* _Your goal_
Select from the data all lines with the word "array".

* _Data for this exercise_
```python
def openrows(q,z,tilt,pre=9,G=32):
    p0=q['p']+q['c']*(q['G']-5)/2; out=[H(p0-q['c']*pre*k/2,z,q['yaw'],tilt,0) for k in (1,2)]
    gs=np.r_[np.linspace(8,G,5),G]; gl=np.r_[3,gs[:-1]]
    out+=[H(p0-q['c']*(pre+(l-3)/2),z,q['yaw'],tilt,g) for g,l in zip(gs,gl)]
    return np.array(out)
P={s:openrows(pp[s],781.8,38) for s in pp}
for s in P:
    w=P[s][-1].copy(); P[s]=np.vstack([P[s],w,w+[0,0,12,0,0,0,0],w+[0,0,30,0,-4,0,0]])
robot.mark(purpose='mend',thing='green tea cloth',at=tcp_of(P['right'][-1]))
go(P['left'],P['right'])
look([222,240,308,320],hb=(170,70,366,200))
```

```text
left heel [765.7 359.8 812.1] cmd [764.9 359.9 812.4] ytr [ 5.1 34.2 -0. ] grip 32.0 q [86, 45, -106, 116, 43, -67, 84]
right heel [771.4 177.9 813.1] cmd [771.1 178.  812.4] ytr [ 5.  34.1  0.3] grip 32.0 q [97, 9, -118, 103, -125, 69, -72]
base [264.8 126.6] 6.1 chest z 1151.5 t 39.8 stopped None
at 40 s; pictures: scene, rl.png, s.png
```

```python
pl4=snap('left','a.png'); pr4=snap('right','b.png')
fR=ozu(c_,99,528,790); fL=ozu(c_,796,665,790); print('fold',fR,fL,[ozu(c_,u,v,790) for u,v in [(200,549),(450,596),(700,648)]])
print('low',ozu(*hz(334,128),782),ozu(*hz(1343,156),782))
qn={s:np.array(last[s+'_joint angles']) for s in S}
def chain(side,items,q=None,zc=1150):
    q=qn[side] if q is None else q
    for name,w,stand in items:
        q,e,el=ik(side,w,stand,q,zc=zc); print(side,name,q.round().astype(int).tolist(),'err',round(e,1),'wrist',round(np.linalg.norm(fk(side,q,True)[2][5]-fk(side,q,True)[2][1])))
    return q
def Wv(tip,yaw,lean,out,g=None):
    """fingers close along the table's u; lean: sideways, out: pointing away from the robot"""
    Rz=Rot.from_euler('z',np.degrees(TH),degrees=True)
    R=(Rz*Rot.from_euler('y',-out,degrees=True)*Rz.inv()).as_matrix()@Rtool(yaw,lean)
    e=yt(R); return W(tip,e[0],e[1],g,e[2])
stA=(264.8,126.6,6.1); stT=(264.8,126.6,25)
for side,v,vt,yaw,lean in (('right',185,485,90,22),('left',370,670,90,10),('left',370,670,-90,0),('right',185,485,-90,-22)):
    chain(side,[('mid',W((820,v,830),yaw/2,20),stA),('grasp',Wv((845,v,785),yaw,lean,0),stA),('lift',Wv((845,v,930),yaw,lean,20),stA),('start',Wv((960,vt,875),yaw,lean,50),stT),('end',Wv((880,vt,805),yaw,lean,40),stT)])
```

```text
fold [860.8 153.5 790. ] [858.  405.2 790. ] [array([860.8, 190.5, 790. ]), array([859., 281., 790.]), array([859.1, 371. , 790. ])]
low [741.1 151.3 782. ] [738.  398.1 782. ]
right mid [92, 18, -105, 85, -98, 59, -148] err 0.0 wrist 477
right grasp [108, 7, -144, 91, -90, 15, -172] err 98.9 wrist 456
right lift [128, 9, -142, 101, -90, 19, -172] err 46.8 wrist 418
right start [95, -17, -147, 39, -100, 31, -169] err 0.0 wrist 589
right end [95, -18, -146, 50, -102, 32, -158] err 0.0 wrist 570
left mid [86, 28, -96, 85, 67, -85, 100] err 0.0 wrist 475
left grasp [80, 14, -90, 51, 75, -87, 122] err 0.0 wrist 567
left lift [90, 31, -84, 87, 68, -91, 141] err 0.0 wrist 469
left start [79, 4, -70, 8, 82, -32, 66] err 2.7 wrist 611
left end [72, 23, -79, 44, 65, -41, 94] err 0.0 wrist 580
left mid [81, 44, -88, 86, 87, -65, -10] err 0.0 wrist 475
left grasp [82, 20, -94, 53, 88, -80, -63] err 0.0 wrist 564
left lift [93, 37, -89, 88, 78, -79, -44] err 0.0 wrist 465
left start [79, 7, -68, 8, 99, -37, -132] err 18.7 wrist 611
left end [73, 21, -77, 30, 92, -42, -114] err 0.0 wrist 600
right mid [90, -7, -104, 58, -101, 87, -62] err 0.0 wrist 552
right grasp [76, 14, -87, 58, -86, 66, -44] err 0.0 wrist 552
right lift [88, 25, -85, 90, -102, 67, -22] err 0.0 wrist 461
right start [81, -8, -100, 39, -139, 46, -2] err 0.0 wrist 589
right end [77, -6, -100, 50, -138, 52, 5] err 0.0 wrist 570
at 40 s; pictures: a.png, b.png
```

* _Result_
    return np.array(out)
qn={s:np.array(last[s+'_joint angles']) for s in S}
fold [860.8 153.5 790. ] [858.  405.2 790. ] [array([860.8, 190.5, 790. ]), array([859., 281., 790.]), array([859.1, 371. , 790. ])]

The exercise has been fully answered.